Spatchcok the duck by slicing with a knife or using a strong pair of kitchen scissors to cut down the back of the bird in order to flatten it out.
Mix the grated garlic and ginger with the ancho and chipotle chilli paste to form a paste and brush all over the duck. Marinade for 30 minutes to 2 hours (For best results leave in the fridge overnight)
Add the cloves, bay leaf, ground cinnamon, cardamom and the red wine vinegar into a heavy shallow casserole dish. Place the spatchcocked duck on top and pour in water so that it comes up to ⅓ of the duck. Add the black beans and place the lid on top
Place the casserole dish in the oven at 180℃/356°F and roast for 1 hour 45 minutes or (optionally) 2 ½ - 3 hours 160℃/ 320°F. Remove the lid halfway through cooking.

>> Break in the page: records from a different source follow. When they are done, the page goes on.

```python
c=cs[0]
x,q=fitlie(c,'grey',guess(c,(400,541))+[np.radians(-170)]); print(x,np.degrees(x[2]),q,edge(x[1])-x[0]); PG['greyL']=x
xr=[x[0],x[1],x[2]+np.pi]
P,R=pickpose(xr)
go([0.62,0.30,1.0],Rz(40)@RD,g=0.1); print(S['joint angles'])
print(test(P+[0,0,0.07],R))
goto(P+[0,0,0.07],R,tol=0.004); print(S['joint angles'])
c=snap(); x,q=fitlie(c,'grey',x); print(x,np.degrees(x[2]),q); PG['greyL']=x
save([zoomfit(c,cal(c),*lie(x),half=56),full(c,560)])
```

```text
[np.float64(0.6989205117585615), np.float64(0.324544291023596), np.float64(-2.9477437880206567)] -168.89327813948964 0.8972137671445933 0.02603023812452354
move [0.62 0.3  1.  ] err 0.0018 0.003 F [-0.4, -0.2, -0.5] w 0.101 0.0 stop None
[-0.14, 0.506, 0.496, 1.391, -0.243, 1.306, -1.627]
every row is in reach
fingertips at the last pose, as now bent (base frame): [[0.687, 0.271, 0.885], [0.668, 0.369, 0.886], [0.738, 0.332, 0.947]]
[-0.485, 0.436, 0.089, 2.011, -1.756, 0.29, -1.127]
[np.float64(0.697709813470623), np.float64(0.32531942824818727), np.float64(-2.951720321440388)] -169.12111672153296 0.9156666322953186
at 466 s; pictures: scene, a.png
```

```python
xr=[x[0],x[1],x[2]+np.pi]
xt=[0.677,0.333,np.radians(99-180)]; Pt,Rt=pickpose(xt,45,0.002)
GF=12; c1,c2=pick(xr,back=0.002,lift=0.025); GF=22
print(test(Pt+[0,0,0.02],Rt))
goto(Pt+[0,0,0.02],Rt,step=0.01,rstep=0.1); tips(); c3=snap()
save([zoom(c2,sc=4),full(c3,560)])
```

Remove the duck from the dish and set aside to rest. Transfer the cooking liquor to a large measuring jug and let the fat rise to the top. Using a ladle remove all the liquid fat and reserve for other recipes
Remove all the duck meat and crispy skin from the bones and discard the carcass and any overly fatty pieces. Use two forks to shred the duck meat and place it back into a baking dish.
Add a ladle of liquor into the shredded duck meat and using a slotted spoon gather up all of the black beans to add to the meat too. Add the butter and chaat masala to the meat and stir through. Put the meat under a hot grill for a minute or so before preparing the burritos.
For our pico de gallo, add all the salsa ingredients together ina bowl and mix thoroughly.
To prepare your burrito, start by piling on a little lettuce over the tortilla followed by a handful of grated cheese. Next place some of the duck Raan with the black beans on top and finally spoon over some pico de gallo. Roll the burrito with the ends tucked in.
Serve with sour cream, hot sauce and more salad and salsa.